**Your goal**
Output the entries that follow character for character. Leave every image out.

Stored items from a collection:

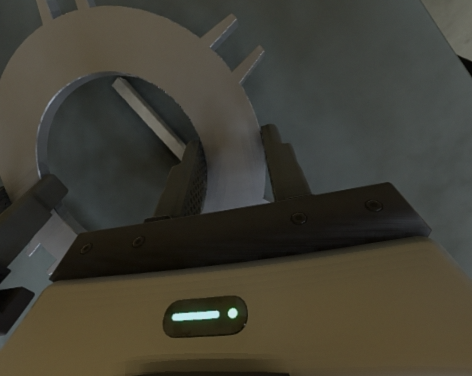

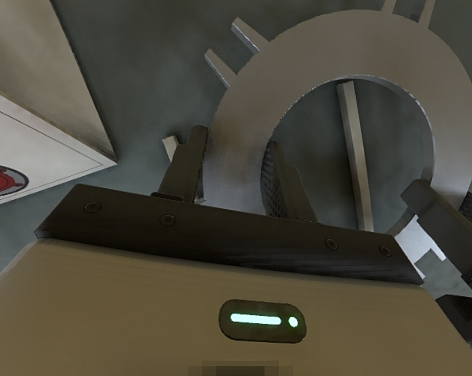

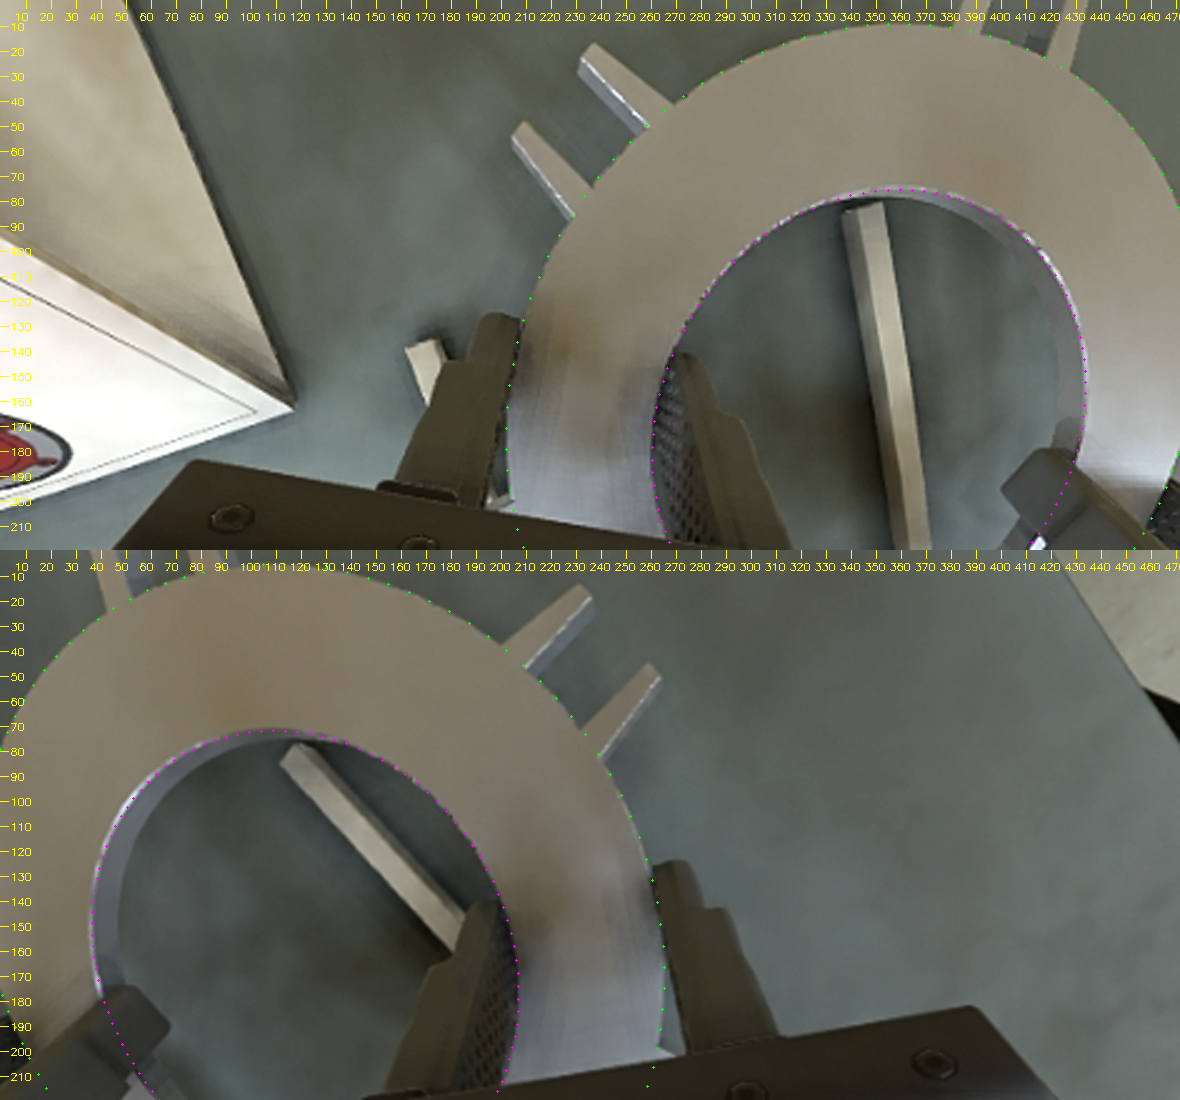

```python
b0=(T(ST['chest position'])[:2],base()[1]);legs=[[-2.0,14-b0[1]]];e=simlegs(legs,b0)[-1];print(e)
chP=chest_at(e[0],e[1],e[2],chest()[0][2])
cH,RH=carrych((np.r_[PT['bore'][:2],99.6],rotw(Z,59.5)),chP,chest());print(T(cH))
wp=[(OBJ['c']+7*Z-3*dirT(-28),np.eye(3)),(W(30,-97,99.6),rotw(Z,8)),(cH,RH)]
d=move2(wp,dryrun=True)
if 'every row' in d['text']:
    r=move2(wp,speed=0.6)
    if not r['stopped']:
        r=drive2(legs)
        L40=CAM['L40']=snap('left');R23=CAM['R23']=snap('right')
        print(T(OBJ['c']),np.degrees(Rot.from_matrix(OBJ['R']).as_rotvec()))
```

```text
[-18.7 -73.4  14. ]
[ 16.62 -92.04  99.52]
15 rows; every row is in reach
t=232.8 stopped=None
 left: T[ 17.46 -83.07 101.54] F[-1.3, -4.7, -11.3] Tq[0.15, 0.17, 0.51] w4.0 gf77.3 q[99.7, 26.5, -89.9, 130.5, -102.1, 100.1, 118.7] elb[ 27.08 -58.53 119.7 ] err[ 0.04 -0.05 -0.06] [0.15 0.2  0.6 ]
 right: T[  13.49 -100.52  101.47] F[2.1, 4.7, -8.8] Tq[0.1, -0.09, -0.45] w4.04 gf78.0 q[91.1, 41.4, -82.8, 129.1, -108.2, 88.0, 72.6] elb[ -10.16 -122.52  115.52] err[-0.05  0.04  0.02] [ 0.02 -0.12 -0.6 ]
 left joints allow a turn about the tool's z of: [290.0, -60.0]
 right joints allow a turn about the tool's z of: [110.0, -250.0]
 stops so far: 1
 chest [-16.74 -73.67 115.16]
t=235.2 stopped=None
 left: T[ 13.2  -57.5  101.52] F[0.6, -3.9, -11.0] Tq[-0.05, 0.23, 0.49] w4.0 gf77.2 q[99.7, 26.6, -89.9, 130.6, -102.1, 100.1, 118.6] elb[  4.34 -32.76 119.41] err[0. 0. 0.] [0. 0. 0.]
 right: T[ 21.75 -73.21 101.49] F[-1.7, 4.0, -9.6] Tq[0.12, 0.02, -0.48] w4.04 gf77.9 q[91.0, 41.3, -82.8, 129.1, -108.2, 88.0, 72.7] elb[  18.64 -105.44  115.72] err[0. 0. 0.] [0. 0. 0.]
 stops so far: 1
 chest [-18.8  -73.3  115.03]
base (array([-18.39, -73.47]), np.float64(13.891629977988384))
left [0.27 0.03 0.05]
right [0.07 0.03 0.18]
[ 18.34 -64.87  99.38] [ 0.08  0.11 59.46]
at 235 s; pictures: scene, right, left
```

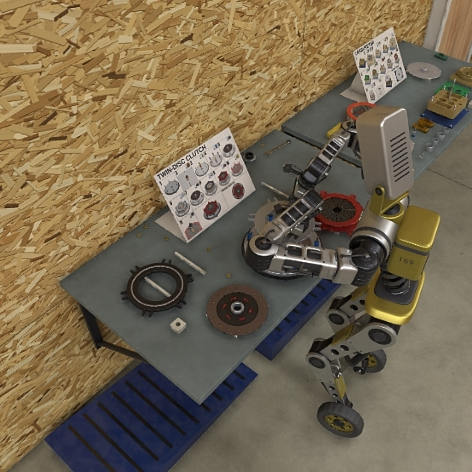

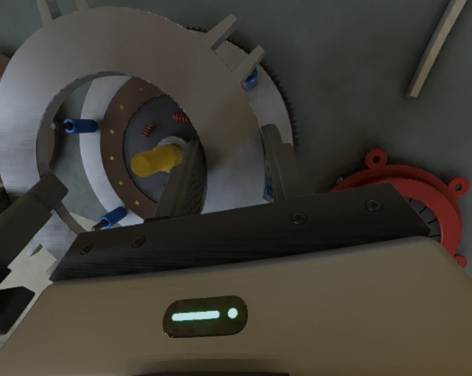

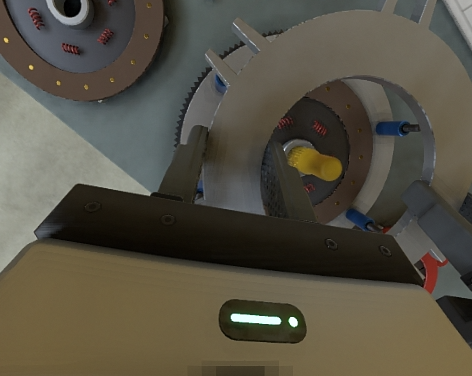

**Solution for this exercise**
```python
b0=(T(ST['chest position'])[:2],base()[1]);legs=[[-2.0,14-b0[1]]];e=simlegs(legs,b0)[-1];print(e)
chP=chest_at(e[0],e[1],e[2],chest()[0][2])
cH,RH=carrych((np.r_[PT['bore'][:2],99.6],rotw(Z,59.5)),chP,chest());print(T(cH))
wp=[(OBJ['c']+7*Z-3*dirT(-28),np.eye(3)),(W(30,-97,99.6),rotw(Z,8)),(cH,RH)]
d=move2(wp,dryrun=True)
if 'every row' in d['text']:
    r=move2(wp,speed=0.6)
    if not r['stopped']:
        r=drive2(legs)
        L40=CAM['L40']=snap('left');R23=CAM['R23']=snap('right')
        print(T(OBJ['c']),np.degrees(Rot.from_matrix(OBJ['R']).as_rotvec()))
```

```text
[-18.7 -73.4  14. ]
[ 16.62 -92.04  99.52]
15 rows; every row is in reach
t=232.8 stopped=None
 left: T[ 17.46 -83.07 101.54] F[-1.3, -4.7, -11.3] Tq[0.15, 0.17, 0.51] w4.0 gf77.3 q[99.7, 26.5, -89.9, 130.5, -102.1, 100.1, 118.7] elb[ 27.08 -58.53 119.7 ] err[ 0.04 -0.05 -0.06] [0.15 0.2  0.6 ]
 right: T[  13.49 -100.52  101.47] F[2.1, 4.7, -8.8] Tq[0.1, -0.09, -0.45] w4.04 gf78.0 q[91.1, 41.4, -82.8, 129.1, -108.2, 88.0, 72.6] elb[ -10.16 -122.52  115.52] err[-0.05  0.04  0.02] [ 0.02 -0.12 -0.6 ]
 left joints allow a turn about the tool's z of: [290.0, -60.0]
 right joints allow a turn about the tool's z of: [110.0, -250.0]
 stops so far: 1
 chest [-16.74 -73.67 115.16]
t=235.2 stopped=None
 left: T[ 13.2  -57.5  101.52] F[0.6, -3.9, -11.0] Tq[-0.05, 0.23, 0.49] w4.0 gf77.2 q[99.7, 26.6, -89.9, 130.6, -102.1, 100.1, 118.6] elb[  4.34 -32.76 119.41] err[0. 0. 0.] [0. 0. 0.]
 right: T[ 21.75 -73.21 101.49] F[-1.7, 4.0, -9.6] Tq[0.12, 0.02, -0.48] w4.04 gf77.9 q[91.0, 41.3, -82.8, 129.1, -108.2, 88.0, 72.7] elb[  18.64 -105.44  115.72] err[0. 0. 0.] [0. 0. 0.]
 stops so far: 1
 chest [-18.8  -73.3  115.03]
base (array([-18.39, -73.47]), np.float64(13.891629977988384))
left [0.27 0.03 0.05]
right [0.07 0.03 0.18]
[ 18.34 -64.87  99.38] [ 0.08  0.11 59.46]
at 235 s; pictures: scene, right, left
```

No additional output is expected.